Helle Begeisterung
J. Christoph Amberger in Baltimore in Traders Daily
vom 21. November 2006 12:00 Uhr
ENL5454
*** Der November zählt zu den Monaten die man gerne überspringt, wenn man eine Reise nach Deutschland plant. Obwohl sich das Klima nicht so sehr vom Klima an der amerikanischen Ostküste unterscheidet, fällt mir immer wieder eine leicht klebrige Art am Regen und an der Kälte auf – eine Klebrigkeit die durch die frühen Sonnenuntergänge noch verstärkt wird und allgemein die Stimmung in den Keller treibt.
Ich hatte jedoch einen ziemlich guten Grund, nach Deutschland zu reisen.
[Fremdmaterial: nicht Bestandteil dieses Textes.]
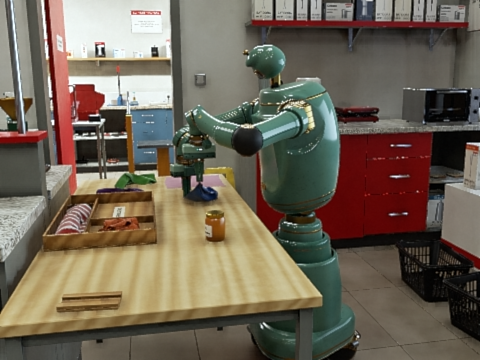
Ich war nicht nur mit einer Gruppe von deutschen Investmentbankern in Kontakt getreten, die in den besten amerikanischen Instituten arbeiten, ich war auch gebeten worden, Taufpate für den zweiten Sohn eines meiner ältesten Freunde zu sein. Doch einige Dinge sind nicht ganz so gelaufen wie ursprünglich geplant. Schließlich kann man nicht auf die schlagartige Besessenheit eines fast Zweijährigen für die Kerzen um das Taufbecken gefasst sein – eine plötzliche Vorliebe, die laut unter der hohen, gewölbten Kuppel der Erlöserkirche in Bad Homburg widerhallte.
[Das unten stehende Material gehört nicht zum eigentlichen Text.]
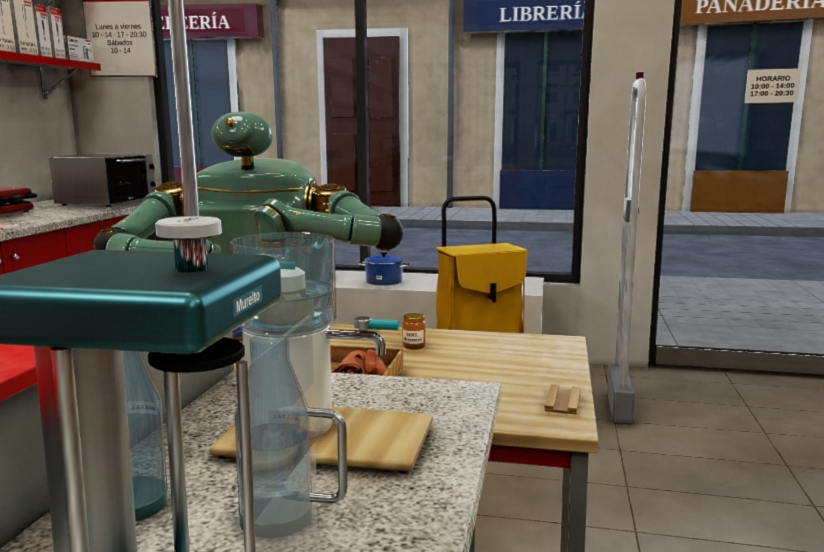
(Ich bin froh, dass dem Pfarrer selbst der größte faux pas unterlief, als er meinen Freund fragte, ob er der Großvater des Kindes sei.)
*** Alles eine Frage des Standpunktes Weitere schlechte Nachrichten für amerikanische Immobilien: Baubeginne fielen im Oktober auf das geringste Niveau in mehr als sechs Jahren. Die Bauunternehmen hoben Gruben für neue Häuser mit einer Jahresrate von 1,486 Millionen aus, was einen steilen Abfall von 14,6% seit Dezember bedeutet. Baugenehmigungen, ein Anzeiger für die zukünftige Bauaktivität, fielen auf 1,535 Millionen und zum neunten Mal in Folge.
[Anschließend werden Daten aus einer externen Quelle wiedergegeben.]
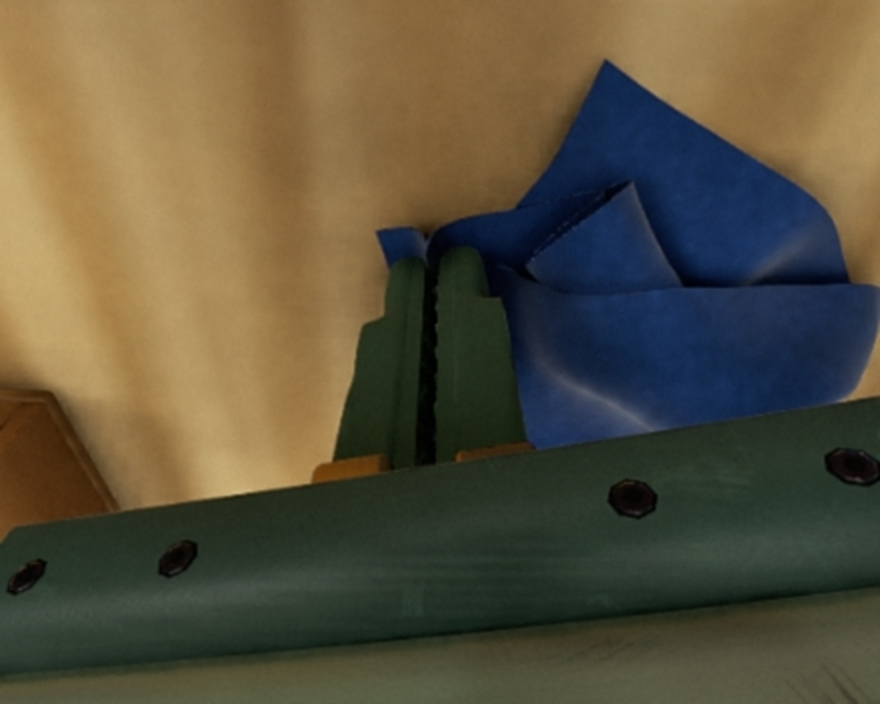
Die Zahl der Baugenehmigungen liegt heute auf dem geringsten Niveau seit Dezember 1997. Dieser Rückgang bei den Neubauten spiegelt einen gewaltigen Überschuss bei den unverkauften Beständen. Baubeginne sind seit 2005 um 27% gefallen.
Insbesondere die Neubauten von freistehenden Einfamilienhäusern mussten starke Einbußen hinnehmen und fielen im Oktober um 16%. Während die USA im Süden einen Rückgang um 26% verzeichneten, fielen die Baubeginne im Mittleren Westen um 12%, und im Westen um nur 2,1%. Im Nordosten legte das Bauwesen tatsächlich um solide 31% zu, was wieder einmal zeigt, dass es selbst bei einer andauernden Deflation der amerikanischen Immobilienblase immer noch in erster Line eine Frage des Standortes ist.